У него хранилось множество моих рукописей, самодельных моих книжек, просто машинописных перепечаток отдельных вещей и циклов, полным-полно моих рисунков, цветных картинок и всего прочего, хоть каким-то образом связанного со мною.
А надо сказать, что Володя меня, как поэта, любил и очень высоко ставил. В поэзии он, слава богу, разбирался.
Володя часто бывал в Москве, да и учился там в шестидесятых. Мы постоянно виделись с ним. И в Питер я к нему наезжал. Дружба у нас была особенная, с абсолютным взаимным доверием.Как-то в Москве, году в шестьдесят шестом, в одной компании, после чтения стихов, после выпивки, начались разговоры, пересуды всякие, доморощенные литературные споры.

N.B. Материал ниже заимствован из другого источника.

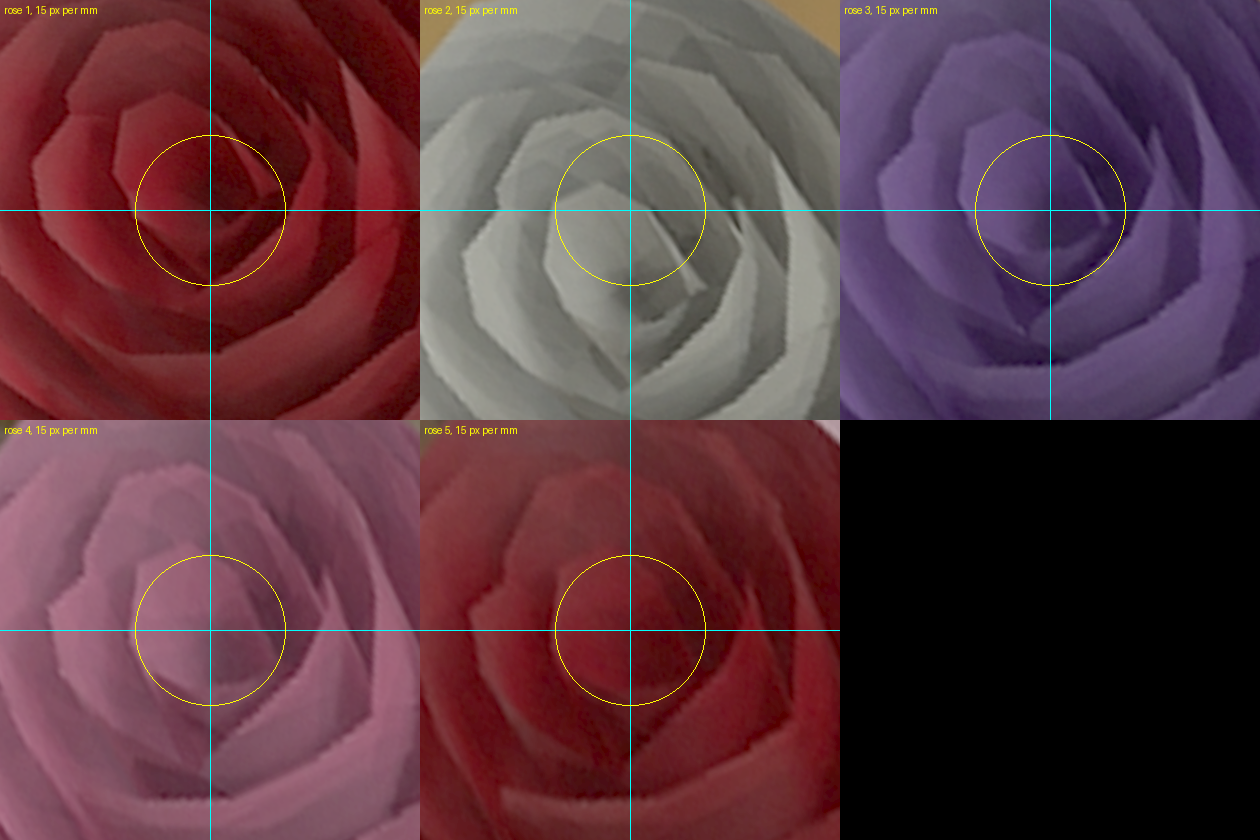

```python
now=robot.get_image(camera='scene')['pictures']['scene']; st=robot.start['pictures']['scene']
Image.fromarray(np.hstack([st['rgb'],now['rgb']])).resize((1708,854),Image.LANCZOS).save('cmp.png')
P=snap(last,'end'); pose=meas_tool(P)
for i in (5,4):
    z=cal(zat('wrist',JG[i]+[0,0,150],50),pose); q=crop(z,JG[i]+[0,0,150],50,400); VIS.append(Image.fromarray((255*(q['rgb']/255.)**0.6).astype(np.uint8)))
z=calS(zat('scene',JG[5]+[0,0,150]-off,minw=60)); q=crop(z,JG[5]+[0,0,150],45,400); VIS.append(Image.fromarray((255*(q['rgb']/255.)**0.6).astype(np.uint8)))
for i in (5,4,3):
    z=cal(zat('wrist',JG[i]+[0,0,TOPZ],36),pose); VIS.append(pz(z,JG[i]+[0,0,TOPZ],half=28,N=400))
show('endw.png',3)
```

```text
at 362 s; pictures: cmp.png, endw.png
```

Зашел, конечно, разговор и о модном в ту пору Бродском.
И московские пишущие оглоеды возбудились, даже взвинтились, и давай склонять на все лады:
– Бродский!..
– Ах, Иосиф!..
– Ну, Бродский!..
И тому подобное.
Володя Бродянский слушал их, слушал – и постепенно мрачнел.

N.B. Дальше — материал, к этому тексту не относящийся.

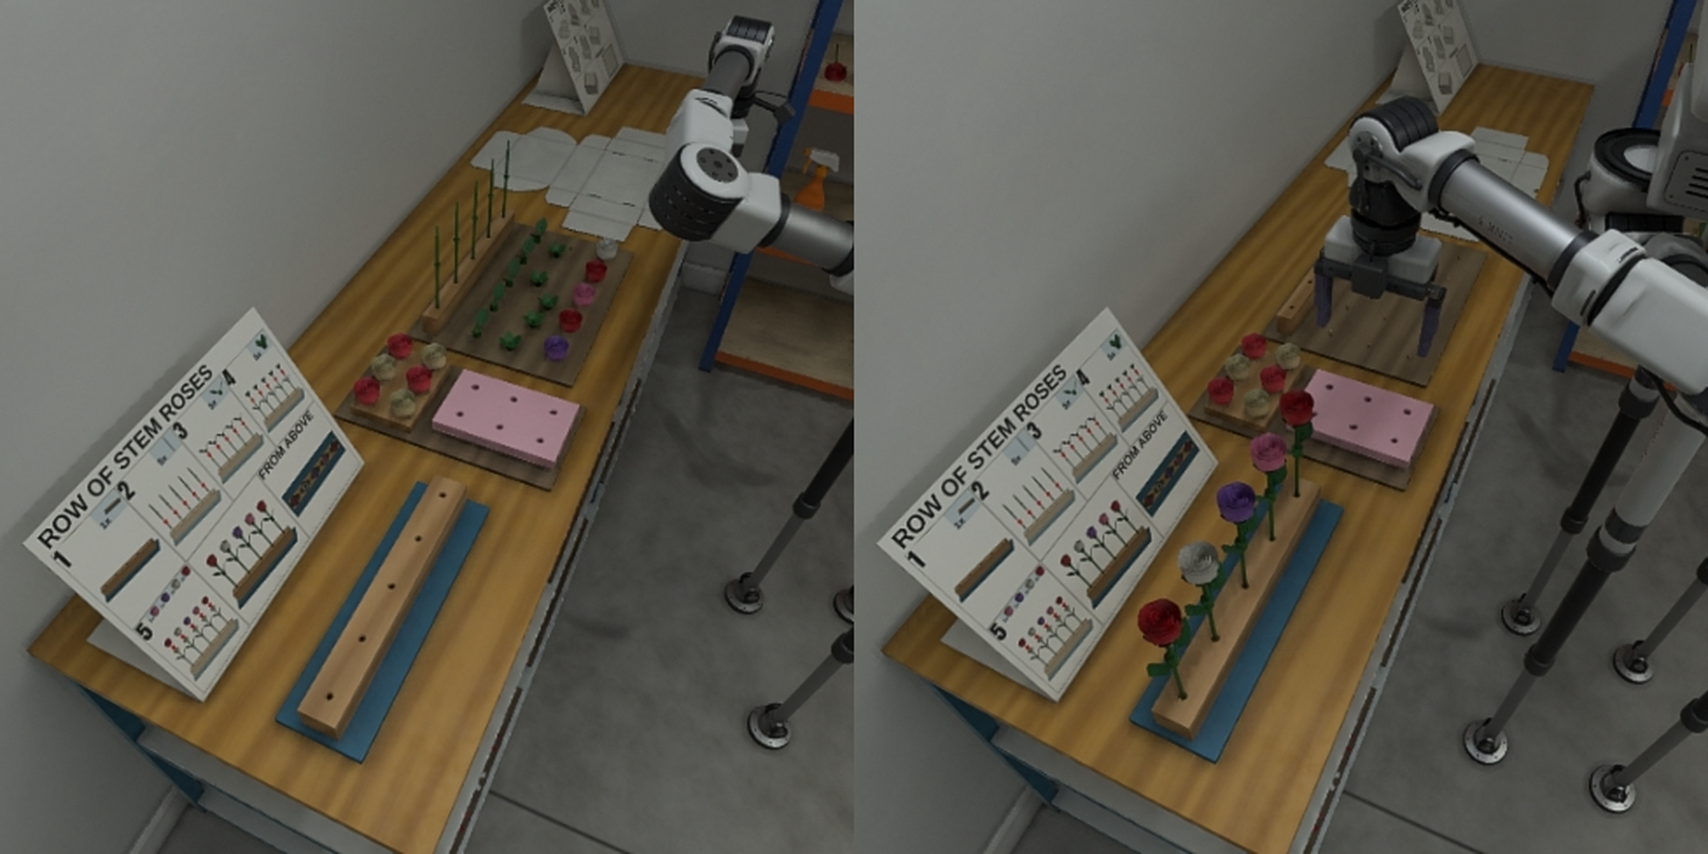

А потом встал и сказал, обращаясь ко всем присутствующим:
– Ну чего вы здесь расшумелись? Понимать поэзию надо, а не идти на поводу у «общественного мнения». Бродский – есть, конечно, ну и ладно. Володя Алейников пишет намного лучше Бродского.
Что тут началось!
Бродянского чуть ли не за грудки хватать стали:
– Да ты!..
– Да как ты?..
– Да ты что?..
И прочее, в таком же роде.
А он – все так же, невозмутимо, отчетливо, – им:
– Я знаю, что говорю!
Московские оглоеды чуть ли не на стену лезть начали. Очень их это поразило.
Соль этой сцены заключалась в том, что я находился здесь же, поскольку и пришли мы сюда вдвоем с Володей, и все, естественно, видел и слышал.
Бушуют оглоеды. Руками потрясают. С театральным пафосом. Воздух сотрясают, и так спертый от табачного дыма и перегарного, винного запаса.
А Володя им – еще спокойнее, весомо, с достоинством:
– Все вы еще вспомните мои слова!
Пришлось оглоедам поневоле призадуматься. К тому же и выпивка у них закончилась, а денег, чтобы сбегать, купить и добавить, ни у кого уже не было.
Переглянулась мы с Бродянским – да и ушли отсюда.Он был тоже – отчасти маг.
Он был сам – театр.
Он, бывало, ставил и играл свои импровизированные спектакли, – так вот, вдруг, по вдохновению, – где угодно, хоть на улице. Ему нравились зрелища.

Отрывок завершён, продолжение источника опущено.